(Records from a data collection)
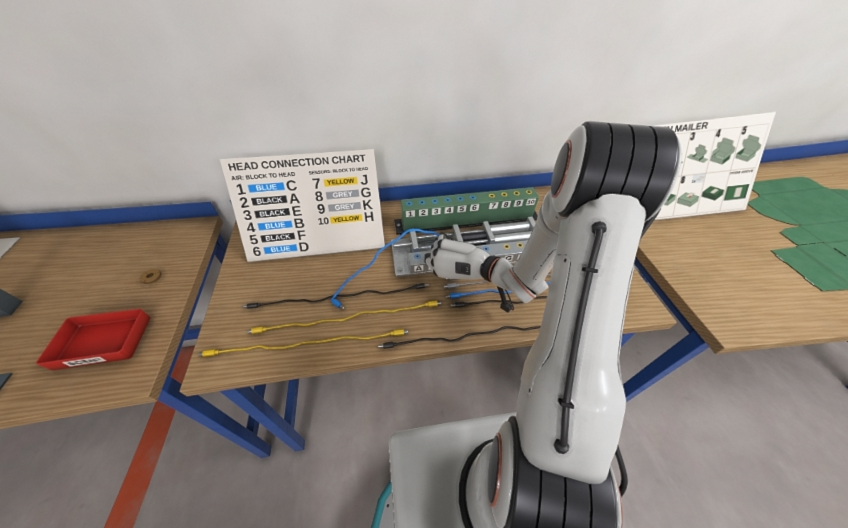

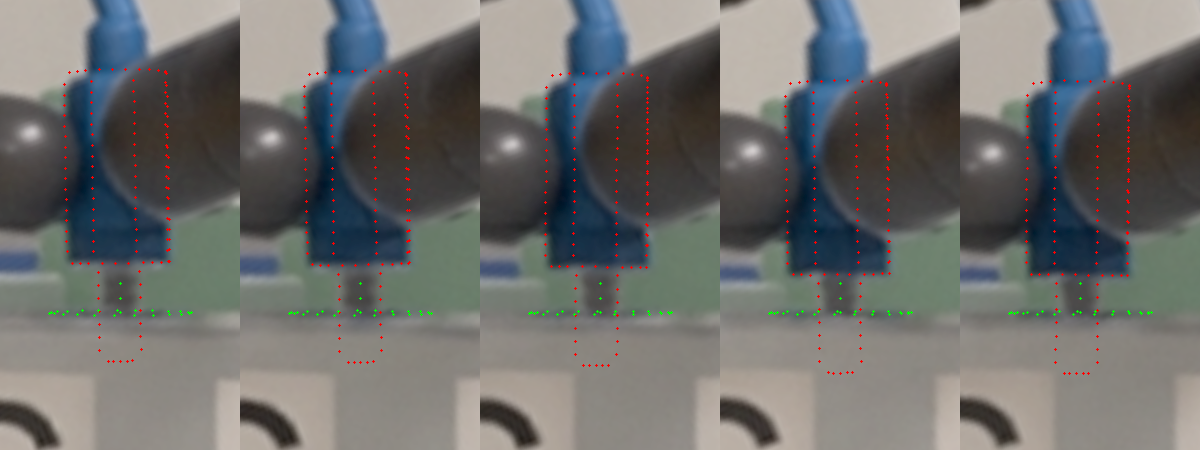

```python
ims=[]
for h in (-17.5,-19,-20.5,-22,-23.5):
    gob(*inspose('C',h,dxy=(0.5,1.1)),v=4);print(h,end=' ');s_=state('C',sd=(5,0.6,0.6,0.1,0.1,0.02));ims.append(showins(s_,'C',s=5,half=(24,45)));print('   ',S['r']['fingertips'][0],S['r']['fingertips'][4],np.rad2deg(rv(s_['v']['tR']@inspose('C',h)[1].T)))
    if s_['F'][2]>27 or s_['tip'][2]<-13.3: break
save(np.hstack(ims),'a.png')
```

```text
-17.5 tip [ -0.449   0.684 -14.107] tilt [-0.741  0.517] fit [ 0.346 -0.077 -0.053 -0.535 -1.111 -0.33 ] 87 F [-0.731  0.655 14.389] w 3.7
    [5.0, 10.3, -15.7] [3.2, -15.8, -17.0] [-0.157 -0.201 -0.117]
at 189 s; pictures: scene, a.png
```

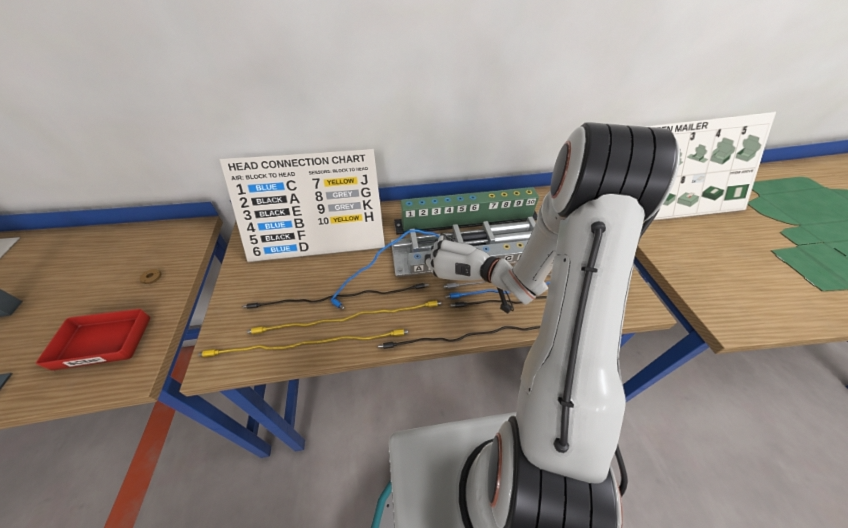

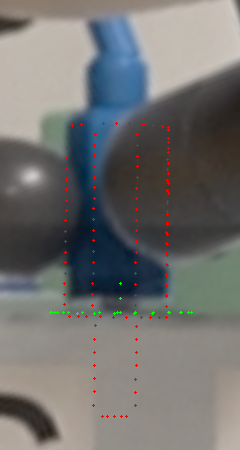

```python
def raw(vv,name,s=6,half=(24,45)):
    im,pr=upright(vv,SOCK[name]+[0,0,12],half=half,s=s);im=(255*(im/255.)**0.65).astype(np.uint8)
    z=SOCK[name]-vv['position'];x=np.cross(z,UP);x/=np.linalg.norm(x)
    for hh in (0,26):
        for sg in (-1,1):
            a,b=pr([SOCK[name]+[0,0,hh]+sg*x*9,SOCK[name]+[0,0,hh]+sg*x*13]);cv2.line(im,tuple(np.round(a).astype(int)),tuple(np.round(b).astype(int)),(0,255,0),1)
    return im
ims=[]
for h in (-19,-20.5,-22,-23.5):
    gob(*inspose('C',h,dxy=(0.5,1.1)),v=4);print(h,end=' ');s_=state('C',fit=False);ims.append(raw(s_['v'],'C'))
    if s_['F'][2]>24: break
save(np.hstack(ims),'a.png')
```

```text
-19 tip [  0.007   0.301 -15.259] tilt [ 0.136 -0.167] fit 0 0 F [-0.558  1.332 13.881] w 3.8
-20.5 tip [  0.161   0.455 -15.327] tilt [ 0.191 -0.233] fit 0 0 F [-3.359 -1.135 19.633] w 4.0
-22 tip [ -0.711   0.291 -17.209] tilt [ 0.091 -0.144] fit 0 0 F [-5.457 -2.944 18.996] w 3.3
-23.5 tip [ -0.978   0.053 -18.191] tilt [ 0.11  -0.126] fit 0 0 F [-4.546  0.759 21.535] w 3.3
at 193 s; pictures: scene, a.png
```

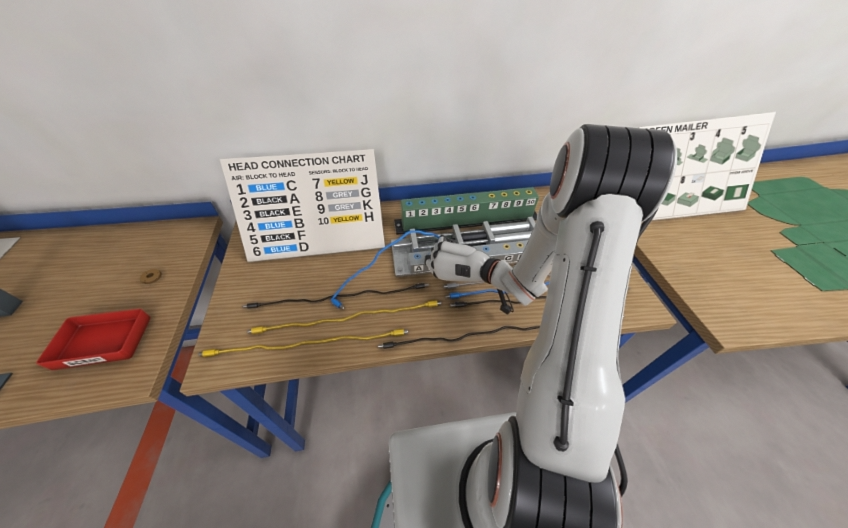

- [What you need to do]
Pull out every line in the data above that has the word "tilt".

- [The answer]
-17.5 tip [ -0.449   0.684 -14.107] tilt [-0.741  0.517] fit [ 0.346 -0.077 -0.053 -0.535 -1.111 -0.33 ] 87 F [-0.731  0.655 14.389] w 3.7
-19 tip [  0.007   0.301 -15.259] tilt [ 0.136 -0.167] fit 0 0 F [-0.558  1.332 13.881] w 3.8
-20.5 tip [  0.161   0.455 -15.327] tilt [ 0.191 -0.233] fit 0 0 F [-3.359 -1.135 19.633] w 4.0
-22 tip [ -0.711   0.291 -17.209] tilt [ 0.091 -0.144] fit 0 0 F [-5.457 -2.944 18.996] w 3.3
-23.5 tip [ -0.978   0.053 -18.191] tilt [ 0.11  -0.126] fit 0 0 F [-4.546  0.759 21.535] w 3.3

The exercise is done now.